E, naturalmente, gli avventori dello stesso bar malfamato, il Bar Spada, quartiere Cagnola, dove ognuno ha un soprannome che identifica la propria “specialità”: il Barbisa, il Fellini, il Profesur, il Gaina, il Des Secondi…; un luogo dove ovviamente non si possono avere segreti, dove le notizie circolano velocissime tra una partita a carte e qualche grappino.

Ci si affeziona in fretta a questi strampalati personaggi, cari come vecchi parenti eccentrici, che sono le pecore nere della casata perché non allineati alle tradizioni di famiglia, scapestrati ma simpatici, a cui viene voglia di perdonare tutto, si intuisce un cuore buono e sentimenti e sinceri, si fa il tifo per loro anche quando sembra andare tutto a rotoli, quando l’immancabile imprevisto pare vanificare tutti gli sforzi e le speranze, Un giallo scanzonato, molto milanese, con alcune espressioni indimenticabili in dialetto, che celebra l’amicizia, quella vera, quella disinteressata e incrollabile, che porta a rider anche quando si è più di là che di qua, e la fantasia, la voglia di cambiare senza dimenticare il passato, il desiderio che il futuro sia migliore e con meno preoccupazioni.

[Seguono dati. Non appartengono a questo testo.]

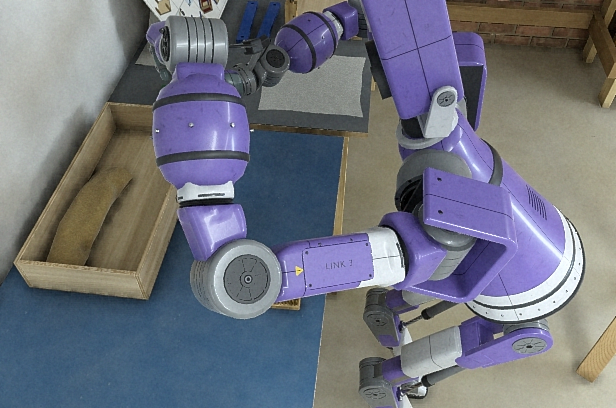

In attesa della prossima occasione, che, certo, sarà quella buona…

Mauro Cremon


Gli scrittori:
Marco Aluzzi nasce a Milano. È dal 1998 socio fondatore dell’Associazione Semeion Teatro nella quale si è formato come attore. Ha affinato la sua creatività frequentando corsi di scrittura e seminari di teatro. Ama Milano in tutte le sue declinazioni, le sue canzoni, i noir, la nebbia (per quel poco che ne rimane). Proprio per questo si è cimentato in un racconto sulla sua città.

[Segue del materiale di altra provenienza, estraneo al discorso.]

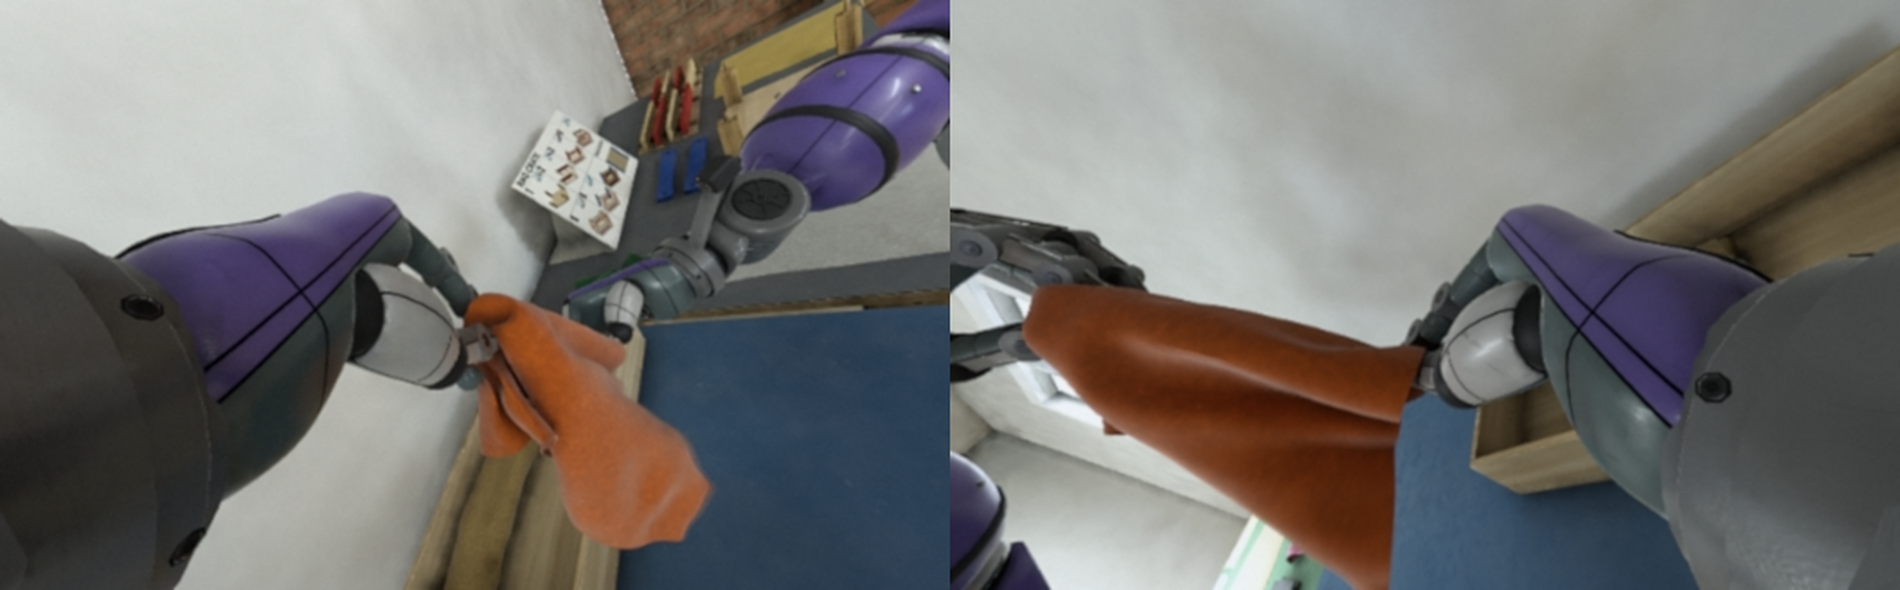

Fabio Marani entra dal 1993 nel mondo della parola scritta, partecipando a diversi corsi di scrittura creativa; inizia così a scrivere racconti, con due di essi vince un premio letterario della sua città. Da quel momento inizia a tenere laboratori di scrittura. Attualmente sta conducendo un progetto con una classe di scuola superiore per una cooperativa sociale. È ormai dentro al mondo parallelo delle parole e non vuole più uscirne.